Aviation fuels are petroleum-based fuels, or petroleum and synthetic fuel blends, used to power aircraft. They have more stringent requirements than fuels used for ground use, such as heating and road transport, and contain additives to enhance or maintain properties important to fuel performance or handling. They are kerosene-based (JP-8 and Jet A-1) for gas turbine-powered aircraft. Piston-engined aircraft use gasoline and those with diesel engines may use jet fuel (kerosene). By 2012 all aircraft operated by the U.S. Air Force had been certified to use a 50-50 blend of kerosene and synthetic fuel derived from coal or natural gas as a way of stabilizing the cost of fuel.
Specific energy is an important criterion in selecting fuel for an aircraft. The much higher energy storage capability of hydrocarbon fuels compared to batteries has so far prevented electric aircraft using electric batteries as the main propulsion energy store becoming viable for even small personal aircraft.

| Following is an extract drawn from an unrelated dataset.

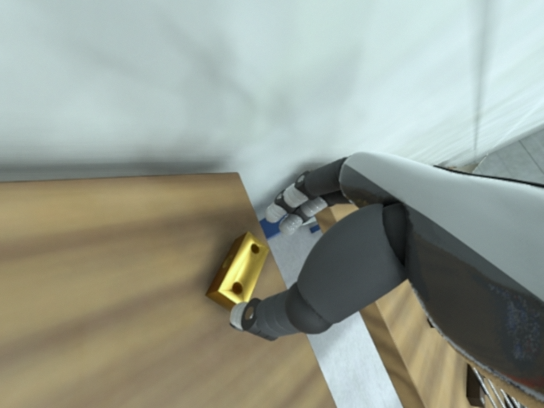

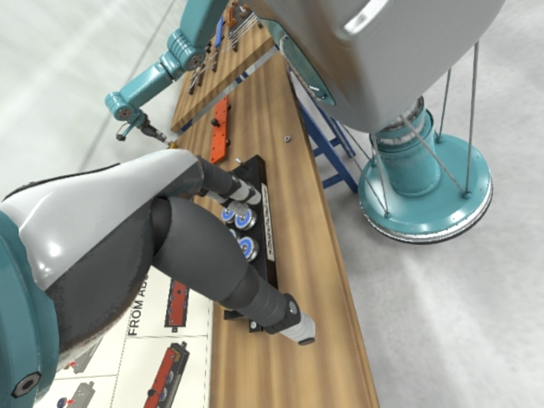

As aviation moves into the renewables era, hydrogen-powered aircraft might enter common use. These are zero-emission for CO2 but not for NOx. Cryogenic hydrogen can be used as a liquid at temperatures below 20 K. Gaseous hydrogen involves pressurized tanks at 250–350 bar. With materials available in the 2020s, the mass of tanks strong enough to withstand this kind of high pressure will greatly outweigh the hydrogen fuel itself, largely negating the weight to energy advantage of hydrogen fuel over hydrocarbon fuels. Hydrogen has a severe volumetric disadvantage relative to hydrocarbon fuels, but future blended wing body aircraft designs might be able to accommodate this extra volume without greatly expanding the wetted area.
Even if finally practical, the industry timeline for adopting hydrogen is fairly lengthy. An alternative to conventional aviation fuel available in the near term is aviation biofuel, sometimes termed sustainable aviation fuel (SAF).